Platform Biography: A framework for analyzing the structures and dynamics of social media

Social media platforms have become influential in every sphere of communication, from the intimate and mundane to the public, professional, and political. It’s tempting to view a platform as a single “technology”—a static object that can be cast as a causal agent of societal change. But a closer look reveals that platform companies, their technologies, and the cultures that form through and around them constantly push against and reshape one another. If platforms are always changing, then how do we theorize, study, and compare them?
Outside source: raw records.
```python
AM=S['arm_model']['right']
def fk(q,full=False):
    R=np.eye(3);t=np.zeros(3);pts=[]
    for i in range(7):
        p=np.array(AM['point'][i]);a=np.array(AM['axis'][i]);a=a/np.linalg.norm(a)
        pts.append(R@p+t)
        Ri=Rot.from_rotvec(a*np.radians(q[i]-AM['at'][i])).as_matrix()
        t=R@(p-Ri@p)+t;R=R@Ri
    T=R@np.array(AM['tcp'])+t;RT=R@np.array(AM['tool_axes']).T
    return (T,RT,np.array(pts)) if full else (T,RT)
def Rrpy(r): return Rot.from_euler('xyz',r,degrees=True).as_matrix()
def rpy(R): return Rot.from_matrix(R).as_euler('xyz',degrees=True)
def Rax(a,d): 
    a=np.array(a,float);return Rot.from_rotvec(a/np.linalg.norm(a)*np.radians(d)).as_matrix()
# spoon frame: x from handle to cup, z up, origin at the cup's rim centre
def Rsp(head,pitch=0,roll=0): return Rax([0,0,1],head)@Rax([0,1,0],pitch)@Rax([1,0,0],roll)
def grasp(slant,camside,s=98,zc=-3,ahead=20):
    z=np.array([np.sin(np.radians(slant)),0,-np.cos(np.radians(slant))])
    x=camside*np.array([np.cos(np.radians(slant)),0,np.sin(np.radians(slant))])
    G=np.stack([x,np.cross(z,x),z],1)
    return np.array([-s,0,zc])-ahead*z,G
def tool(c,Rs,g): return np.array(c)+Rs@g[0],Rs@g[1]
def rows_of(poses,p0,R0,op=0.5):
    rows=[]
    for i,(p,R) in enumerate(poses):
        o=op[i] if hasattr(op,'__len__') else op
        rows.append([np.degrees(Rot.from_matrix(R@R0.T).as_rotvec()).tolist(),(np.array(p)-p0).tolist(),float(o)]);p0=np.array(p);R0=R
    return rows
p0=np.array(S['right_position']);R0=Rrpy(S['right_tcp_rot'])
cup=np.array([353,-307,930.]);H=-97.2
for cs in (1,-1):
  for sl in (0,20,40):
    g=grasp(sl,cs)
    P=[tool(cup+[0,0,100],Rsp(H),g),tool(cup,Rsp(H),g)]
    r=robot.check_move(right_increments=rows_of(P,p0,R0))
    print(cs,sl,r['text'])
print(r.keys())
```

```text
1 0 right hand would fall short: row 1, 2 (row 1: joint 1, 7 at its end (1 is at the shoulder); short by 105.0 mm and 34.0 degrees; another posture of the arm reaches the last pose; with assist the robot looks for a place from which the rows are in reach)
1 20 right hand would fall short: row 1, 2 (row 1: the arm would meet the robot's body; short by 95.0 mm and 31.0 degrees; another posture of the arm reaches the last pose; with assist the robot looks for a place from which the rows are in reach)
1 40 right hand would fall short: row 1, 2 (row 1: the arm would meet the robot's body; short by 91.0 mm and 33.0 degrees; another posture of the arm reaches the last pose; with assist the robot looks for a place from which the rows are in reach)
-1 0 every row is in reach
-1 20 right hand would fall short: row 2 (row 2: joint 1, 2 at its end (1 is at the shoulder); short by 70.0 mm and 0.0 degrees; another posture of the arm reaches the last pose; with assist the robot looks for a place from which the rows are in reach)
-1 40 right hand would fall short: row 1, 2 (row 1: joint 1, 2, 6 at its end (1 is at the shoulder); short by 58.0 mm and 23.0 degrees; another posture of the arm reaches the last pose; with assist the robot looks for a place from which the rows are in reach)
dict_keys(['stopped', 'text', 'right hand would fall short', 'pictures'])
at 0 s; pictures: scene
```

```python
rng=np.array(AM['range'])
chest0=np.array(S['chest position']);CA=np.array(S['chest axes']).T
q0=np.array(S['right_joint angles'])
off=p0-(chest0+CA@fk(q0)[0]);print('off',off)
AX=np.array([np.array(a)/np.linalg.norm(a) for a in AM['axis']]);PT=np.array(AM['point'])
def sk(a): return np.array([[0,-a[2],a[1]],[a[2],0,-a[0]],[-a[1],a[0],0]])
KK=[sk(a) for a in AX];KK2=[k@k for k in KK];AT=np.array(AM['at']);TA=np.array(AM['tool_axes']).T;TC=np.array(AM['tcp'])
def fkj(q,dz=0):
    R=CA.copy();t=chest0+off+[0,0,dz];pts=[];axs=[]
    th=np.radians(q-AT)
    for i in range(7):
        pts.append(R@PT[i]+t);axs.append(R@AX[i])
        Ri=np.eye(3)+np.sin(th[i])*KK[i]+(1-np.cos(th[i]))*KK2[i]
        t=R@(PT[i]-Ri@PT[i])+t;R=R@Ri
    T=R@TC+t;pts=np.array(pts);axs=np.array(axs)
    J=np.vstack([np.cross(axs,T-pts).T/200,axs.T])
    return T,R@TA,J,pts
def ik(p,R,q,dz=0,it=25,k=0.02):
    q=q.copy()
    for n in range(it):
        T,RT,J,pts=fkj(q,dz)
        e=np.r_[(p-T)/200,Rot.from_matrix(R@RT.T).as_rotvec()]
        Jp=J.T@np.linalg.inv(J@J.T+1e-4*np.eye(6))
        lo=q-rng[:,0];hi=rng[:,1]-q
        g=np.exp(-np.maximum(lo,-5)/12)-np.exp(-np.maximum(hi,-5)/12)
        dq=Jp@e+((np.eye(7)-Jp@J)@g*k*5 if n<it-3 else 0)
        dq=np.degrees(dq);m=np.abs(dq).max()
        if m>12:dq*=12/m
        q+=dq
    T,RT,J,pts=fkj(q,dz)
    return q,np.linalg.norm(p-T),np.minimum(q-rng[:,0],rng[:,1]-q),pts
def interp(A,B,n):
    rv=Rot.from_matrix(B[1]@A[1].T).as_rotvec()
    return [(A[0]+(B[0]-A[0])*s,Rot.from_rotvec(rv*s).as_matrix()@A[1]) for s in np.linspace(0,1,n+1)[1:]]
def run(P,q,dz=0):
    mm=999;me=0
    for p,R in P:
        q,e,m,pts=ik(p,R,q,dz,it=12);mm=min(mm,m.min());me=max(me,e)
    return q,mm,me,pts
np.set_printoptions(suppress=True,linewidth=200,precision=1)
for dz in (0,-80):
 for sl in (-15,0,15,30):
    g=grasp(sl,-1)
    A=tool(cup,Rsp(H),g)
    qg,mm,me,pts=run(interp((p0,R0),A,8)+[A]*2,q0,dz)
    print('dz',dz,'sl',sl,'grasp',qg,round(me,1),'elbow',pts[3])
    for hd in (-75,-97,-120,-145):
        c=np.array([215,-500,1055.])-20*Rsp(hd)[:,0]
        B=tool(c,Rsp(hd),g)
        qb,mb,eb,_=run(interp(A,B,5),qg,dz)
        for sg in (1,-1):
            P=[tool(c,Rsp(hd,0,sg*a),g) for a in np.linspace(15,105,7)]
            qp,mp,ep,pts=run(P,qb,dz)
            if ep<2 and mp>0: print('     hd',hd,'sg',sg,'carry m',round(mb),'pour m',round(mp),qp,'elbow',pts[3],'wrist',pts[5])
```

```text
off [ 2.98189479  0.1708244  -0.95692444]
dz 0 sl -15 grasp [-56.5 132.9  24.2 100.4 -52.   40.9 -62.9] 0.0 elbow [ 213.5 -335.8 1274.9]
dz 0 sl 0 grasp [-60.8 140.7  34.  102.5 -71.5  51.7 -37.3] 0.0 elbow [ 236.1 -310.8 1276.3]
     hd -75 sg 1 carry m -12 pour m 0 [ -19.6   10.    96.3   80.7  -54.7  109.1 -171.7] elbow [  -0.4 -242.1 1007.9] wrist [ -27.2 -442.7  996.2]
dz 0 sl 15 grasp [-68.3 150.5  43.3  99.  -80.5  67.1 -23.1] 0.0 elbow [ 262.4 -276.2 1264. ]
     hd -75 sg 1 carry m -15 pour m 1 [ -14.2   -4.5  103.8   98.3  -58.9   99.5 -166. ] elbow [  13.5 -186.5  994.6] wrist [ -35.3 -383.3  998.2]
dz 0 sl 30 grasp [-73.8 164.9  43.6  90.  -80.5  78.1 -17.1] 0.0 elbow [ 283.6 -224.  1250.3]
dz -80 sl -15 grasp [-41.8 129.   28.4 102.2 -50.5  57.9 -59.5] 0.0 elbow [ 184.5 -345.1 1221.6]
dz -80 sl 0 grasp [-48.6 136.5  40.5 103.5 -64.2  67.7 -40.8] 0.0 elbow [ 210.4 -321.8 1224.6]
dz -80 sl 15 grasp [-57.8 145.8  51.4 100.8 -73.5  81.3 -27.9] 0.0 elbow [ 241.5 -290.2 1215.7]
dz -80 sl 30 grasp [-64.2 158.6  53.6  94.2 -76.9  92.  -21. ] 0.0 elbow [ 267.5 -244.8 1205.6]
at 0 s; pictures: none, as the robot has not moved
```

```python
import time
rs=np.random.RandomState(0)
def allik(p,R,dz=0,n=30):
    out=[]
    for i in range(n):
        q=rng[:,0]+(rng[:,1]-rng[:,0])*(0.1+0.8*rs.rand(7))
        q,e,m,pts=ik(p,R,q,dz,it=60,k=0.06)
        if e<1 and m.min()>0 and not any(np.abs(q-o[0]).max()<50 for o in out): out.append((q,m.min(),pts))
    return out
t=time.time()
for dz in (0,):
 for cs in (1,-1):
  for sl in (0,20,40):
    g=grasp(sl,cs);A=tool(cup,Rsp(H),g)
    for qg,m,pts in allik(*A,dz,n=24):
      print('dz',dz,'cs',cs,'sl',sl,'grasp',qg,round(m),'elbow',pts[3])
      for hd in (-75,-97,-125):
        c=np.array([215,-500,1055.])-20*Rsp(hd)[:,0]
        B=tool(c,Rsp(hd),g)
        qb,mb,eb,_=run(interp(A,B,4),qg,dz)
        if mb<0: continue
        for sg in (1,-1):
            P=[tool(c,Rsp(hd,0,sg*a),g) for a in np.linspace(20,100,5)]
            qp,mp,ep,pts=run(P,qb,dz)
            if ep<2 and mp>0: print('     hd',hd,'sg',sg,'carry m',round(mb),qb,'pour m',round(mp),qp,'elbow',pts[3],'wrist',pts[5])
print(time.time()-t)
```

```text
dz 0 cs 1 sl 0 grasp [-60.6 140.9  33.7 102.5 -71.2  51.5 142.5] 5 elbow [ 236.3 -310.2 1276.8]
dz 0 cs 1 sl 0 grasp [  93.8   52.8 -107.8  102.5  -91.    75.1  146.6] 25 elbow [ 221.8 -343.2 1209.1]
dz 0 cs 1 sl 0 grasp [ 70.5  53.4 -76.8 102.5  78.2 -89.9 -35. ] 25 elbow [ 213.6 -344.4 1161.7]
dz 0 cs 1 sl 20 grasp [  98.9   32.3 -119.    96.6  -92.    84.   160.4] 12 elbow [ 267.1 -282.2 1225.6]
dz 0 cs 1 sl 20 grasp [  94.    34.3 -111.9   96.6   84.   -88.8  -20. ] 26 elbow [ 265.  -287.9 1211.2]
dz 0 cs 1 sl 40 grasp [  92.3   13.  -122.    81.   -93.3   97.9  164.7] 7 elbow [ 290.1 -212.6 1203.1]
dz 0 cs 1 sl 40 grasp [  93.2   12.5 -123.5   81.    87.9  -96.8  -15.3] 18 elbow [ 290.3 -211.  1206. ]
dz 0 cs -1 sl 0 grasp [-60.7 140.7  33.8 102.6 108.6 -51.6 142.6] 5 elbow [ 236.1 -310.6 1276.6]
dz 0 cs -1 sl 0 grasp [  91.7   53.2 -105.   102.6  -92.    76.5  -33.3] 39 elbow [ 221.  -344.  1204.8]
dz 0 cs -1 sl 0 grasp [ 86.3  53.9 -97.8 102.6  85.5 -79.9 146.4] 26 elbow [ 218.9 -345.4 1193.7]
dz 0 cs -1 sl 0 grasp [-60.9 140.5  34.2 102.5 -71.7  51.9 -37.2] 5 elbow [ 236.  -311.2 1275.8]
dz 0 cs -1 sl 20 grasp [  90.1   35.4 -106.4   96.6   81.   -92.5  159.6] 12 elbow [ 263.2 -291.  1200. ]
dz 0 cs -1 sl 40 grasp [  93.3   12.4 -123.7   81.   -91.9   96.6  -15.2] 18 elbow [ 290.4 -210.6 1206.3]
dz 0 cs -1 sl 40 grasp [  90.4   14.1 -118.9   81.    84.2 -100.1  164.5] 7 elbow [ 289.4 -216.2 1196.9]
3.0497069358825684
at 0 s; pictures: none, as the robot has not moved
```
In this webinar, based on the book Twitter: A Biography, Microsoft Senior Principal Researcher Nancy Baym and Queensland University of Technology Professor Jean Burgess introduce an original approach to this problem: the Platform Biography, a systematic framework for analyzing social media platforms. The framework provides a toolbox of concepts and empirical methods to diagnose patterns of past and emerging change in the cultures, politics, and governance of platforms. The Platform Biography approach can be used and understood by researchers, students, and everyday users without privileged insider access to social media companies. Through its application to Twitter, Burgess and Baym will model how the approach can be used to study other platforms and apps.

In this webinar, you’ll learn how to:

  • Develop strategies for observing and understanding how user practices shape a platform’s technologies and business model, even as those forces shape user practices
  • Identify the elements continuously influencing one another to make a platform
  • Collect appropriate materials to conduct a Platform Biography
  • Narrow analytic focus to a platform’s most distinctive features

Resource list:

*This on-demand webinar features a previously recorded Q&A session and open captioning.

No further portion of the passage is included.